How did I become an Iditarod fan? I’m one of those people who doesn’t read the newspaper of my own city but likes to read papers of places I'm interested in. So I regularly check in with the Anchorage Daily News online. Just two days before last year’s Iditarod I read an interesting article about the 2007 winner, Lance Mackey. I found a video clip of an interview with this ordinary guy who sounds part humble, part cocky. It showed his first place trophy sitting on top of his refrigerator in his humble cabin. I saw the way he loved his dogs. The whole sport just grabbed me. I like sports. I like dogs. I like Alaska. Boom! Iditarod fan.
I was fascinated by the movie-material story of how his dad, Dick Mackey, helped organize the first race back in the 70’s and then dramatically won it the 6th time he raced. He was wearing bib number 13. Then years later Dick’s son, Rick, was running his 6th Iditarod, drew bib #13 and he won it. Can't top that, can you? Well, in 2007, it was the 6th time son Lance was running the Iditarod. It was the first and only time the Iditarod committee allowed mushers to pick their bib numbers, so of course Lance picked bib number 13. He won! AND he did it on the heels of running another 1000 mile race just 3 weeks before! AND he used many of the same dogs. His training and racing knowledge are changing the sport. No one had ever before considered running both 1000 mile races back to back with any serious competitiveness. Evidence now suggests that instead of the dogs being spent and needing a longer time to recover, they actually show greater strength, endurance, energy and enthusiasm the more miles run. Oh, by the way, Lance Mackey not only ran both races within weeks of each other, he won them both. Two years in a row. It literally stunned the mushing world. Oh...and Lance is a cancer survivor. Didn't I tell you it’s movie material?

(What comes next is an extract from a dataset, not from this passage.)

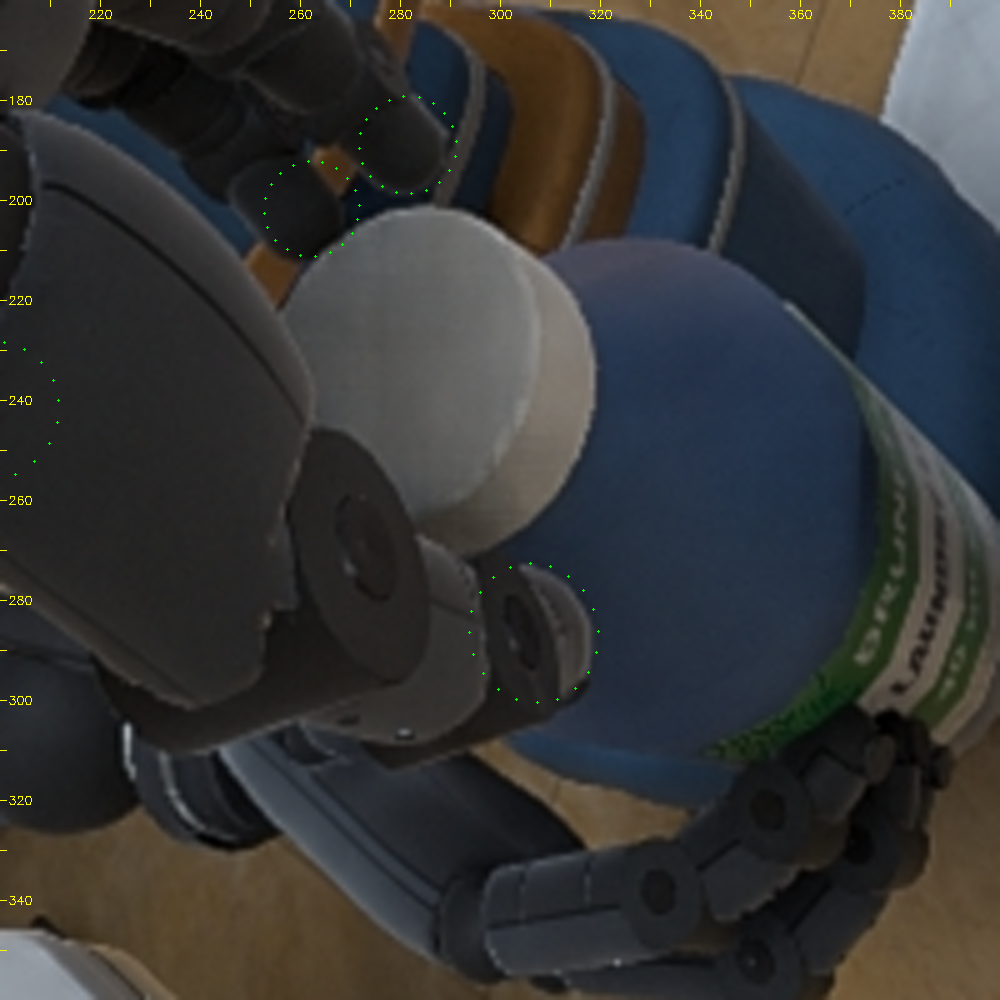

I always knew the Iditarod existed but never thought much of it, even with my interest in Alaska. Finding out more about it just two days before the 2007 race was the perfect breeding ground for fanship. Two days later I was all over the internet and the Iditarod site "watching" the race. It's really interesting. The challenges these men and women face are real and big. They never know how the weather will factor into things but it always does. Last year's race was during a "heat wave". Temps "soared" up to the 40's making the trails and dogs slower. The dogs prefer temps below zero. The year before, weather affected the race with nasty storms producing white out conditions.
Well, I could go on and on.... but I'll spare you. ( I guess I kinda already did go on and on.)